4. An apparatus according to claim 1, wherein the blade configuration is shaped in accordance with the geometric relationship known as phi.

5. An apparatus according to claim 1, wherein the blade configuration is comprised of galvanized steel.

6. An apparatus according to claim 4, wherein the blade configuration consists of a horizontal segment and a vertical segment such that the horizontal segment is longer than the vertical segment and the sum of the two segments divided by the length of horizontal segment is equal to the length of the horizontal segment divided by the length of the vertical segment.

7. An apparatus according to claim 4, wherein the blade configuration consists of a horizontal segment and a vertical segment such that the vertical segment extends upwardly at either an angle of 23.5 degrees or 36.16 degrees from the horizontal segment.

8. An apparatus according to claim 1, wherein rivets comprised of copper protrude into the jar cavity to secure concentric handles to the jar.
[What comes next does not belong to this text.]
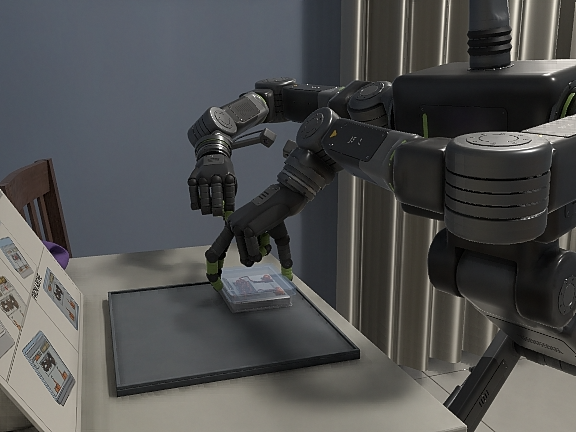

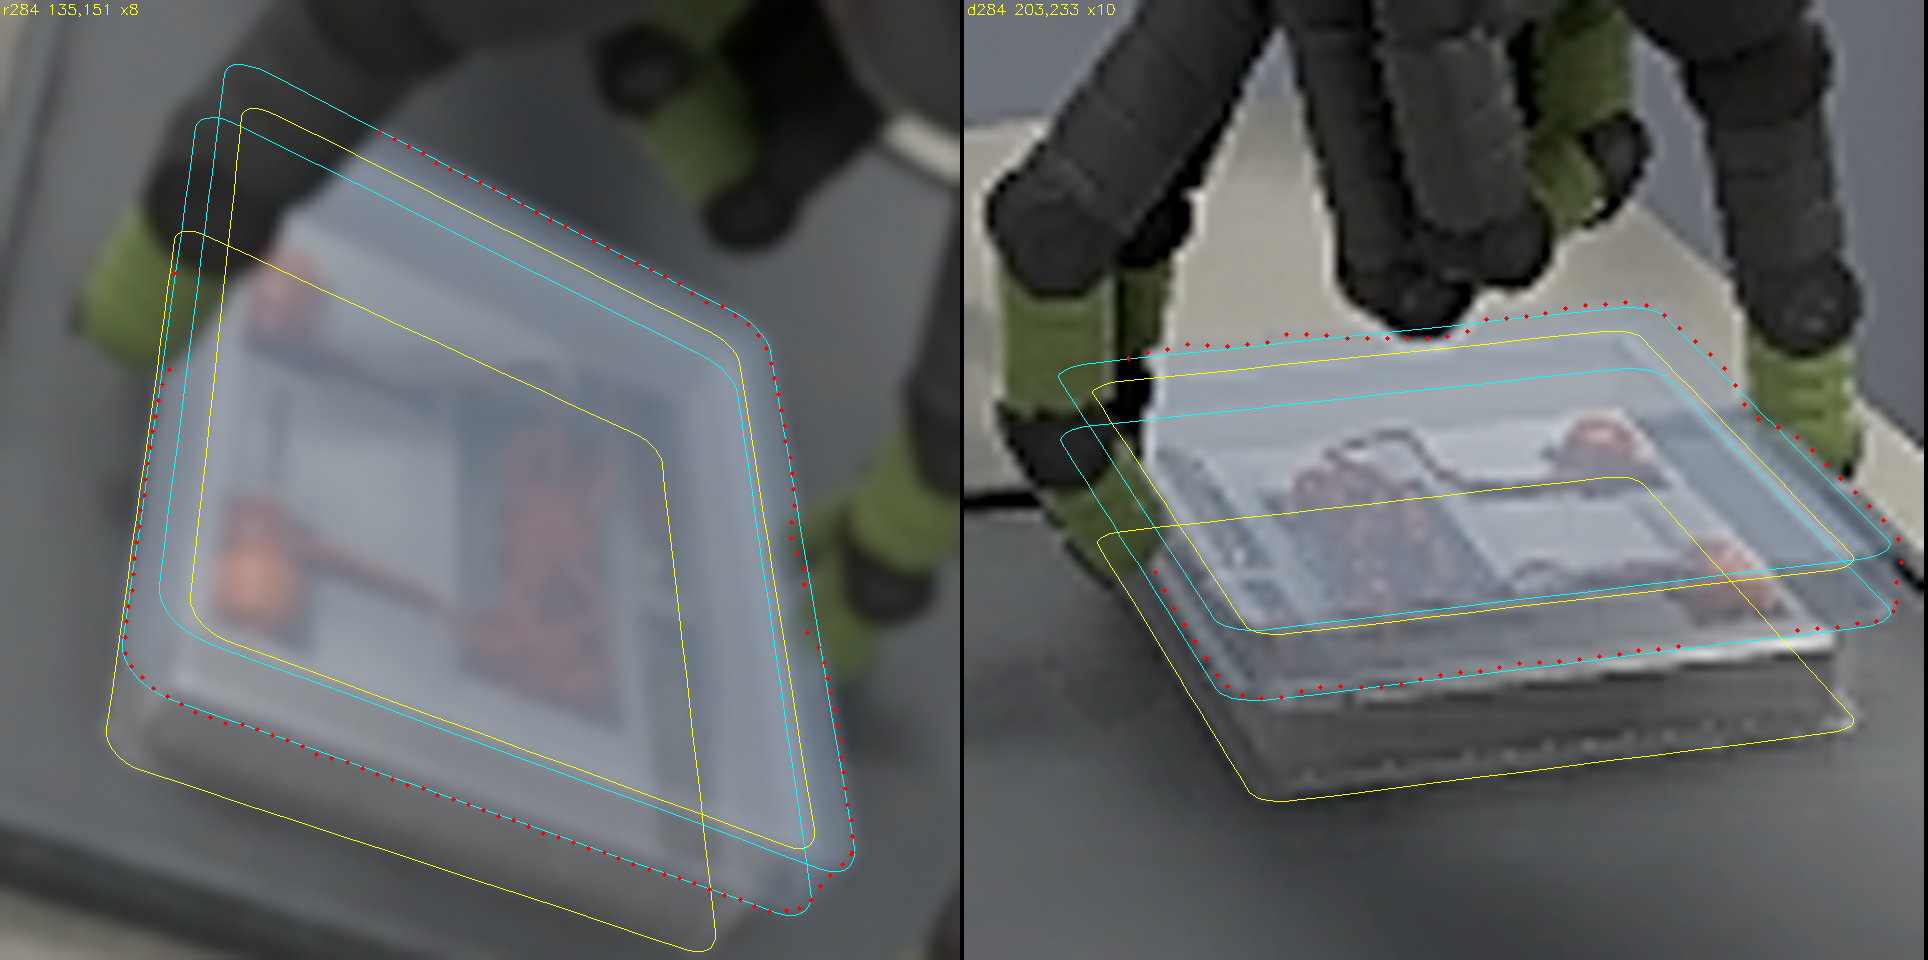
9. An apparatus according to claims 5 and 8, wherein, during operation, the copper molecules react with the zinc coating to create a negative ionic charge within the liquid medium.

10. An apparatus according to claim 1, wherein the lid configuration includes a hollow shaft which twists at a specified angle above the top portion of the lid to allow air to enter and exit the jar cavity in a centripetal motion.

11. An apparatus, according to the present invention, wherein a net comprised of metallic meshwork surrounds the motor within its housing to filter electromagnetic emissions.